Is there a way to put all search findings into a folder?

First, search the help docs and this forum. Maybe your question has been answered! The debugging steps can help, too. Still stuck? Delete this line and proceed.

What I’m trying to do

Put search findings into a folder

Things I have tried

I am searching for a link [[patho_xyz]] I find a bunch of links that I want to put into a folder so that I can use the application Linter to make a Yaml category: Patho_ These files need to be in a folder. How can I do this easily? I have to do a similar process for many files. Please look at the screenshot of the files I want to place in a folder.

I am not aware of any build-in functionality that directly would allow you to move the found notes all in one specific folder. However, there is a way to export a list of the relative file paths (directory and name) of the found notes. That list then can modified into a script that moves each file in a folder.

The way to generate the list of found notes (files) is

  1. Click the … icon to the right of where it says x results.
  2. Select “Copy search results”
  3. In the “Copy search results” dialog, turn on “Show path”, set “Link style” to “None” and leave “List prefix” on “None”
  4. Clikc the button “Copy results” to lead the entire list in yoru clipboard.

Now paste the contents in a text file and use external text processing tools (an editor, command line tools) to turn these lines into commands for moving files that your operating system understands. In other words, you are creating a script. Run the script to automatically move the files.

For example, if the list looks like

Project/An Important Project
Area/Science and Technology

then, when on Apple iOS or Linux, one would first quote the file names to prevent spaces in file names from being interpreted as delimiters:

"Project/An Important Project"
"Area/Science and Technology"

Then at the start of the line, the mv (move) command is added, and at the end of the line the target directory, e.g. “Destination”:

mv "Project/An Important Project" Destination
mv "Area/Science and Technology" Destination

To automatically execute all generated commands, that script (assume you name it movemyfiles)is placed into the root folder of the Obsidian vault, the folder where the folders “Project” , “Area” and “Destination” in the example live. Then the system terminal is opened, and it is then important to first make the Obsidian vault the current directory. Thus, if your obsidian vault is /home/username/Obsidian/Notes, then the cd command will change into that folder, i.e., make it the default folder (directory). The second command, ls (“list”) is just a check: if that displays the name of your script, it indicates you are in the correct directory. After that, the script that is placed there is executed by sourcing it.

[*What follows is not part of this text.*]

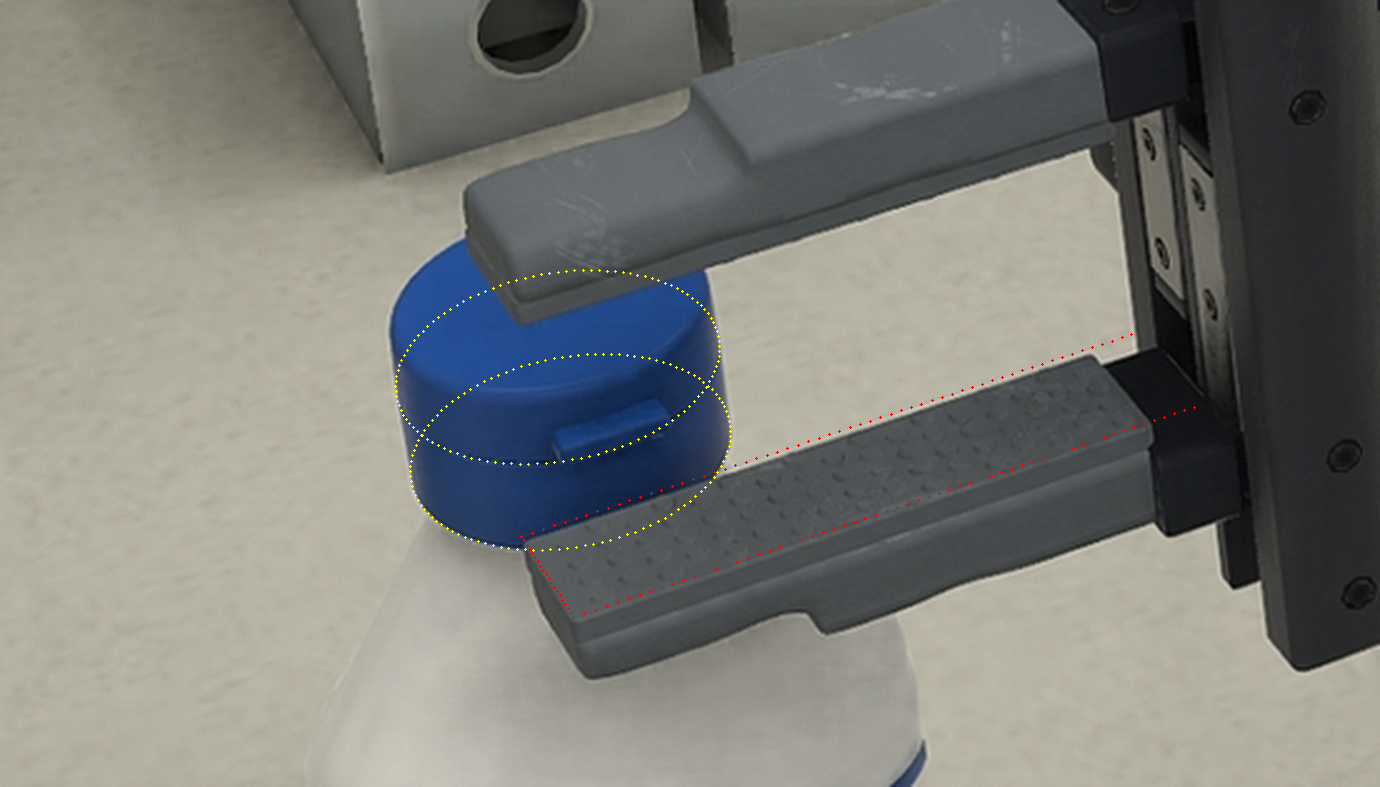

cd /home/username/Obsidian/Notes
ls -d movemyfiles
source movemyfiles

maybe this helps

Yes, right now I bumped onto this Youtube video about that plugin.

Are you going to move stuff back out of that folder again afterwards? Are you just going to add a single category to these files?

If so, I’m thinking out wood be easier to use something like omnisearch api or anything with a search api, and then process the results according to your needs. Either using templater, dataview or some other javascript engine of your choice.

@Vanadium,
Thank you for your excellent instructions. I really tried to follow even downloading a coding app. But honestly, the procedure is beyond me and since I am cleaning up my vault that level of complexity would be difficult to impliment. Even knowing the complexity of moving a batch of files makes me greatful to creators of helpful plugins and the people who can explain how to use them.

To my great fortune, Prakash Joshi Pax made a clear video on a plugin called File cooker. https://www.youtube.com/watch?v=AP7a4jqtudU I have yet to try it, but like all his videos, he is easy for a total novice like me to follow. I guess you have posted about this plugin elsewhere. But, I will repeat my praises of Prakash.